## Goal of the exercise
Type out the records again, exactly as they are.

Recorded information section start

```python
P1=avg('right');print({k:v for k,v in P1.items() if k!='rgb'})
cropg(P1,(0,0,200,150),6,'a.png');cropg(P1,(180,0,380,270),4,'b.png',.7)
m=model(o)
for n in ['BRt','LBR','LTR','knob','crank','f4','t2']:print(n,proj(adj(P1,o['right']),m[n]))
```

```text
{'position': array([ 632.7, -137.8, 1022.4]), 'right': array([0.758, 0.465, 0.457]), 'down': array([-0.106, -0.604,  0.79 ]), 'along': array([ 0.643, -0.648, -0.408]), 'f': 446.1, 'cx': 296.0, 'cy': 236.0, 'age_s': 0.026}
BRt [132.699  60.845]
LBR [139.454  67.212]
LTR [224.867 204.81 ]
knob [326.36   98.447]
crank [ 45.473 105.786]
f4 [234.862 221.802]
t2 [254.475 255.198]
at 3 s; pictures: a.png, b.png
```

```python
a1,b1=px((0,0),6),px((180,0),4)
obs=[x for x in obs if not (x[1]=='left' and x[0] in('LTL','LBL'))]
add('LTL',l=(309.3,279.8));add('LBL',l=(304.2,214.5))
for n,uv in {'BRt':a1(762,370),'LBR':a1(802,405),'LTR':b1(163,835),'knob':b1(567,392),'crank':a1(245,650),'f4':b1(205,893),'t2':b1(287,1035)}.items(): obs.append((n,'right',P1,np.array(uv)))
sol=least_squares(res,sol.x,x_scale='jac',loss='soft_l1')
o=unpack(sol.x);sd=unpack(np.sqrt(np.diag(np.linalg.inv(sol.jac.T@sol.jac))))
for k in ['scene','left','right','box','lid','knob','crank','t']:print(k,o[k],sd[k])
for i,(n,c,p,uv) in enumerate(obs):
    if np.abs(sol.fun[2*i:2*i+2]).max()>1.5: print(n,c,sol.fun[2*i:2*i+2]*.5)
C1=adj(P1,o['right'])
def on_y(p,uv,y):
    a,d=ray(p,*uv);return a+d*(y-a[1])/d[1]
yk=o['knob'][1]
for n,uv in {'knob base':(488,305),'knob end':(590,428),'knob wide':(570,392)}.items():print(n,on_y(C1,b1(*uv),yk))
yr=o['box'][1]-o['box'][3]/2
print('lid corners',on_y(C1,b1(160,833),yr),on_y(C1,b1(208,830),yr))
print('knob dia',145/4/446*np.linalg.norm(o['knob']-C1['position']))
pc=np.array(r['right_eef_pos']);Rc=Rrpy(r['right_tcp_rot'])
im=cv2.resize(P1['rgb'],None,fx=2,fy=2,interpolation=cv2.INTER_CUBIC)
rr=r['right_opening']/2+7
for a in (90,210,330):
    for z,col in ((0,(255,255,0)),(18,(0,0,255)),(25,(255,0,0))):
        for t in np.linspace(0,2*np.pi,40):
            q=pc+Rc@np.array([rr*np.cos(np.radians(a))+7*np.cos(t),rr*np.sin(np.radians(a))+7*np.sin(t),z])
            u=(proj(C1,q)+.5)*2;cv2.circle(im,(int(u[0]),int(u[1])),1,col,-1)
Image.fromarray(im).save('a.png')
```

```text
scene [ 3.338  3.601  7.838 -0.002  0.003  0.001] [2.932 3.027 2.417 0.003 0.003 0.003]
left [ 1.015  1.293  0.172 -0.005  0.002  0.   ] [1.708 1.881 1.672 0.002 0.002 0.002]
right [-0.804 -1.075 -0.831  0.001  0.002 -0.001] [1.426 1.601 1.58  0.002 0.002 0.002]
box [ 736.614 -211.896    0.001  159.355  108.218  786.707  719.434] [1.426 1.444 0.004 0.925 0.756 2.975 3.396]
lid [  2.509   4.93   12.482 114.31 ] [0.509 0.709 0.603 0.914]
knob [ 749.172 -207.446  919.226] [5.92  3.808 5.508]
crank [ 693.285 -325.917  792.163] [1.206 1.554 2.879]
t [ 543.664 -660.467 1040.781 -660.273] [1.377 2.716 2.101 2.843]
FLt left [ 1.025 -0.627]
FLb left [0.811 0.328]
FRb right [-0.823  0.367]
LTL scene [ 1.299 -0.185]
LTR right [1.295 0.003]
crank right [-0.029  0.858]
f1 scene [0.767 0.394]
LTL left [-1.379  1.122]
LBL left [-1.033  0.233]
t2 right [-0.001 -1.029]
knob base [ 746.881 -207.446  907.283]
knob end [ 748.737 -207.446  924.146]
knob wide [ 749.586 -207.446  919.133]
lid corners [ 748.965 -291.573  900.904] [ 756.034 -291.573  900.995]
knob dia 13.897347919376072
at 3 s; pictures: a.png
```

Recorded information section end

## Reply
```python
P1=avg('right');print({k:v for k,v in P1.items() if k!='rgb'})
cropg(P1,(0,0,200,150),6,'a.png');cropg(P1,(180,0,380,270),4,'b.png',.7)
m=model(o)
for n in ['BRt','LBR','LTR','knob','crank','f4','t2']:print(n,proj(adj(P1,o['right']),m[n]))
```

```text
{'position': array([ 632.7, -137.8, 1022.4]), 'right': array([0.758, 0.465, 0.457]), 'down': array([-0.106, -0.604,  0.79 ]), 'along': array([ 0.643, -0.648, -0.408]), 'f': 446.1, 'cx': 296.0, 'cy': 236.0, 'age_s': 0.026}
BRt [132.699  60.845]
LBR [139.454  67.212]
LTR [224.867 204.81 ]
knob [326.36   98.447]
crank [ 45.473 105.786]
f4 [234.862 221.802]
t2 [254.475 255.198]
at 3 s; pictures: a.png, b.png
```

```python
a1,b1=px((0,0),6),px((180,0),4)
obs=[x for x in obs if not (x[1]=='left' and x[0] in('LTL','LBL'))]
add('LTL',l=(309.3,279.8));add('LBL',l=(304.2,214.5))
for n,uv in {'BRt':a1(762,370),'LBR':a1(802,405),'LTR':b1(163,835),'knob':b1(567,392),'crank':a1(245,650),'f4':b1(205,893),'t2':b1(287,1035)}.items(): obs.append((n,'right',P1,np.array(uv)))
sol=least_squares(res,sol.x,x_scale='jac',loss='soft_l1')
o=unpack(sol.x);sd=unpack(np.sqrt(np.diag(np.linalg.inv(sol.jac.T@sol.jac))))
for k in ['scene','left','right','box','lid','knob','crank','t']:print(k,o[k],sd[k])
for i,(n,c,p,uv) in enumerate(obs):
    if np.abs(sol.fun[2*i:2*i+2]).max()>1.5: print(n,c,sol.fun[2*i:2*i+2]*.5)
C1=adj(P1,o['right'])
def on_y(p,uv,y):
    a,d=ray(p,*uv);return a+d*(y-a[1])/d[1]
yk=o['knob'][1]
for n,uv in {'knob base':(488,305),'knob end':(590,428),'knob wide':(570,392)}.items():print(n,on_y(C1,b1(*uv),yk))
yr=o['box'][1]-o['box'][3]/2
print('lid corners',on_y(C1,b1(160,833),yr),on_y(C1,b1(208,830),yr))
print('knob dia',145/4/446*np.linalg.norm(o['knob']-C1['position']))
pc=np.array(r['right_eef_pos']);Rc=Rrpy(r['right_tcp_rot'])
im=cv2.resize(P1['rgb'],None,fx=2,fy=2,interpolation=cv2.INTER_CUBIC)
rr=r['right_opening']/2+7
for a in (90,210,330):
    for z,col in ((0,(255,255,0)),(18,(0,0,255)),(25,(255,0,0))):
        for t in np.linspace(0,2*np.pi,40):
            q=pc+Rc@np.array([rr*np.cos(np.radians(a))+7*np.cos(t),rr*np.sin(np.radians(a))+7*np.sin(t),z])
            u=(proj(C1,q)+.5)*2;cv2.circle(im,(int(u[0]),int(u[1])),1,col,-1)
Image.fromarray(im).save('a.png')
```

```text
scene [ 3.338  3.601  7.838 -0.002  0.003  0.001] [2.932 3.027 2.417 0.003 0.003 0.003]
left [ 1.015  1.293  0.172 -0.005  0.002  0.   ] [1.708 1.881 1.672 0.002 0.002 0.002]
right [-0.804 -1.075 -0.831  0.001  0.002 -0.001] [1.426 1.601 1.58  0.002 0.002 0.002]
box [ 736.614 -211.896    0.001  159.355  108.218  786.707  719.434] [1.426 1.444 0.004 0.925 0.756 2.975 3.396]
lid [  2.509   4.93   12.482 114.31 ] [0.509 0.709 0.603 0.914]
knob [ 749.172 -207.446  919.226] [5.92  3.808 5.508]
crank [ 693.285 -325.917  792.163] [1.206 1.554 2.879]
t [ 543.664 -660.467 1040.781 -660.273] [1.377 2.716 2.101 2.843]
FLt left [ 1.025 -0.627]
FLb left [0.811 0.328]
FRb right [-0.823  0.367]
LTL scene [ 1.299 -0.185]
LTR right [1.295 0.003]
crank right [-0.029  0.858]
f1 scene [0.767 0.394]
LTL left [-1.379  1.122]
LBL left [-1.033  0.233]
t2 right [-0.001 -1.029]
knob base [ 746.881 -207.446  907.283]
knob end [ 748.737 -207.446  924.146]
knob wide [ 749.586 -207.446  919.133]
lid corners [ 748.965 -291.573  900.904] [ 756.034 -291.573  900.995]
knob dia 13.897347919376072
at 3 s; pictures: a.png
```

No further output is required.